As declarações da atual presidente do Supremo não são bom presságio para os parlamentares que defendem livrar de qualquer punição políticos acusados de ter praticado caixa dois antes da vigência da nova lei de combate à corrupção, pacote de proposições encabeçado pelo Ministério Público Federal que está em votação na Câmara. Contrário à anistia, o relator Onyx Lorenzoni (DEM-RS) disse ao Congresso em Foco que a ideia era uma “maluquice” que será derrubada pelo Supremo caso seja aprovada e sancionada pelo presidente Michel Temer.
No Plenário da Câmara, alguns deputados recorreram ao jogo de palavras para negar a tese da anistia. “Se está sendo feita a legislação agora para criminalizar o caixa dois, anteriormente não há crime, a lei não pode retroagir. O princípio da anterioridade da lei é claro, e também o da legalidade. Portanto, não há nada de anistia, e sou contra a anistia também”, discursou na sessão desta quinta-feira (24) o deputado Delegado Edson Moreira (PR-MG), um dos apoiadores da emenda que exime “de punições criminais, eleitorais ou cíveis todo aquele que recebeu doação, declarada à Justiça ou não (caixa dois), para fins eleitorais e partidários até a publicação da lei”.

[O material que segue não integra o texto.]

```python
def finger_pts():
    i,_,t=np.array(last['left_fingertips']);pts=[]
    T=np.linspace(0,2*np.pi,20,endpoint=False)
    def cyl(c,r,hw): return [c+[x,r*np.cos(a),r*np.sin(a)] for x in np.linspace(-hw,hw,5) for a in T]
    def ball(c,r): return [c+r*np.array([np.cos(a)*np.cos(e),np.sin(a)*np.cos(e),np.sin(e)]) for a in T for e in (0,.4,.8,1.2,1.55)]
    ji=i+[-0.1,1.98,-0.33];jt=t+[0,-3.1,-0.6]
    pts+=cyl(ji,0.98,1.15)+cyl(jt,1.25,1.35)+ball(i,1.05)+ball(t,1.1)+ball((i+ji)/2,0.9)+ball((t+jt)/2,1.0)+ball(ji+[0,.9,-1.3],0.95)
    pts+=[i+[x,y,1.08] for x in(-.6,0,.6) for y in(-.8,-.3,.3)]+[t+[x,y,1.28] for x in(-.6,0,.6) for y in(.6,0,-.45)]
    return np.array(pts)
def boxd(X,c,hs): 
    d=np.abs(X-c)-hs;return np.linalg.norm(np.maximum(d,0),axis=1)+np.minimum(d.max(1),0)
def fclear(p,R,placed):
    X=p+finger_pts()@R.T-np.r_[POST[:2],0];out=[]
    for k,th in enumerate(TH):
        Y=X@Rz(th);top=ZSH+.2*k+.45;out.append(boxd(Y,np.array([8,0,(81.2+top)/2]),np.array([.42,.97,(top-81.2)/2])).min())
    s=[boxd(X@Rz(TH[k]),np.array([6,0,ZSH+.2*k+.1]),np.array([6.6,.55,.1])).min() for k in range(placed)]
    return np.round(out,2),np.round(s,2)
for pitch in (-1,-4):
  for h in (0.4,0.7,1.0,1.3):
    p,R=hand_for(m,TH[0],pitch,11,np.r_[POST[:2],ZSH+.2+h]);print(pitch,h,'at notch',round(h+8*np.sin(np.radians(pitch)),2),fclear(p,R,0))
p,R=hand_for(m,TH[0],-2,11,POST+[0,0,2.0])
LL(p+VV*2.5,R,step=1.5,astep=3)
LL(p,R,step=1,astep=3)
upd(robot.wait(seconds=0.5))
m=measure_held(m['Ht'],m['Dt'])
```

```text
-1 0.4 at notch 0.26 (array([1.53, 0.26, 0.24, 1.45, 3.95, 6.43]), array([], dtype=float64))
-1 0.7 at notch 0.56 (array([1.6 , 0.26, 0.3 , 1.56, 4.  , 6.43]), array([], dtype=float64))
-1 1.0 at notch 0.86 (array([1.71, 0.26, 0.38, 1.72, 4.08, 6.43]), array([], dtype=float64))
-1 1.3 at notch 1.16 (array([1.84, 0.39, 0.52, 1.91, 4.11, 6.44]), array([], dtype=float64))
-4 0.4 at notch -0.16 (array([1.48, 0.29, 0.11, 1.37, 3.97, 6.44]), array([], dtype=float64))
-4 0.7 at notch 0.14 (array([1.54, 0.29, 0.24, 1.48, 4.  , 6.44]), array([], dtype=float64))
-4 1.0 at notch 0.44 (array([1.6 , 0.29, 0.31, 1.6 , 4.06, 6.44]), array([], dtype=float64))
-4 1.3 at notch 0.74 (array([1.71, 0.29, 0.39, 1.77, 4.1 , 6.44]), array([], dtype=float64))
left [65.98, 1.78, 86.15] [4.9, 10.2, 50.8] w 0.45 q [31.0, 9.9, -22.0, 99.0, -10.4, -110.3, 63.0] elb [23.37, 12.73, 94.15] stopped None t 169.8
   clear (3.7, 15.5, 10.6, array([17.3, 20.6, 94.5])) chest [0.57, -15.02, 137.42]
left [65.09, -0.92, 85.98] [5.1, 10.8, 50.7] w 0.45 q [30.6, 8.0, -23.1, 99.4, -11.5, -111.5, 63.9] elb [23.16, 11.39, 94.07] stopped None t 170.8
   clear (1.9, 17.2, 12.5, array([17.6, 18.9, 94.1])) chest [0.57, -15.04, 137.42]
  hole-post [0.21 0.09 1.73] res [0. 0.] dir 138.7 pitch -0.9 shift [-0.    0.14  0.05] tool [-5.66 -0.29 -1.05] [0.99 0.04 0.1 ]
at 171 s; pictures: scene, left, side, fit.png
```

Os deputados aprovaram a toque de caixa regime de urgência para a votação da proposta de combate à corrupção concluída pela comissão especial. Em seguida, sob protesto de parlamentares, o plenário decidiu que todas as votações relacionadas à proposta serão simbólicas, ou seja, sem a declaração de voto por cada parlamentar. Depois de muita resistência e gritaria de opositores da emenda, o presidente da Câmara, Rodrigo Maia (DEM-RJ), que participou das negociações para viabilizar a anistia, decidiu adiar a votação para a próxima terça-feira (29).
O próprio Rodrigo Maia discursou em plenário, pouco antes de anunciar o adiamento da votação, para negar a hipótese de anistia. “Não há anistia de um crime que não existe. Isso é só um jogo de palavras para desmoralizar e enfraquecer o Parlamento brasileiro”, declarou, imediatamente aplaudido pelos pares.